Can I include a term in the employment contract to prevent a former employee from working for a competitor, opening a competing business, or soliciting clients or employees from my business?
Yes. However, this clause may not be found to be enforceable in court. Many employers try to include so-called non-compete clauses into their employment contracts to prevent former employees from working for competitors or opening a competing business by including a non-compete clause in the employee’s contract. Such clauses may prevent an employee from practising his or her profession for a certain period or within a particular geographic area.
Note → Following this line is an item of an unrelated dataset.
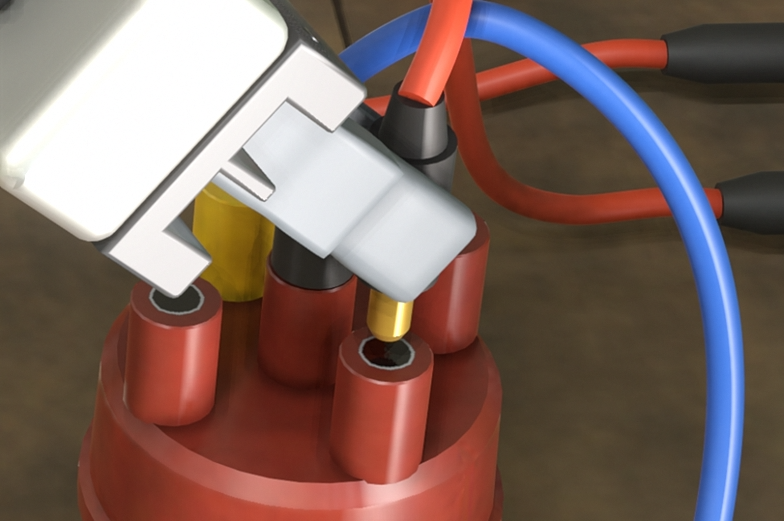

Employers may also include non-solicitation clauses to prevent former employees from soliciting clients or employees away from the employer’s business. Such clauses belong to a group of contractual clauses known as ‘restraint of trade’ clauses. Because restraint of trade clauses restrict a former employee’s ability to practice his or her profession, they are unenforceable unless they can be justified as protecting the legitimate interests of the parties and the public in general. Whether a non-compete clause is enforceable under Singapore law depends on the context.
Some important factors include how long the restrict lasts, how large an area the restriction covers, and which specific activities are restricted. Courts will also consider how experienced the former employee is, how much confidential information he or she had access to, and which industry the employee works in. If the court finds that the scope of the restraint of trade clause is excessive, the court may either find the entire clause unenforceable or will apply the ‘doctrine of discretionary severance’ to remove excessive portions of the clause and only enforce the legitimate portions of the clause. Therefore, it is essential that when drafting a non-compete clause, employers should word a non-compete clause as carefully as possible to ensure that the clause is enforceable in court.
If your employee’s role requires him or her to have access of trade secrets or other sensitive business-related information which would harm your business if leaked, a non-disclosure agreement can help to ensure that such information remains confidential. A non-disclosure agreement is a legally binding contract under which one party undertakes not to disclose certain confidential information.
If that party later discloses this information, this will be considered a breach of contract which would allow the innocent party to claim damages or even seek an injunction to prevent future breaches of contract. Non-disclosure agreements play an important role in businesses. They allow businesses to obtain financing, outsource work to experts and to pursue selling their business with the security that important business secrets will remain confidential and will not be used by competitors with their interests.
There are no restrictions on the kinds of information that can be covered by a non-disclosure agreement – typical examples include sales plans, design specifications, software and client databases. When drafting a non-disclosure agreement, it is important to bear in mind exactly what kind of information you wish to protect or exclude, as well as how long the agreement is intended to last, and whether the receiving party should destroy the information once the assignment or other purpose is complete.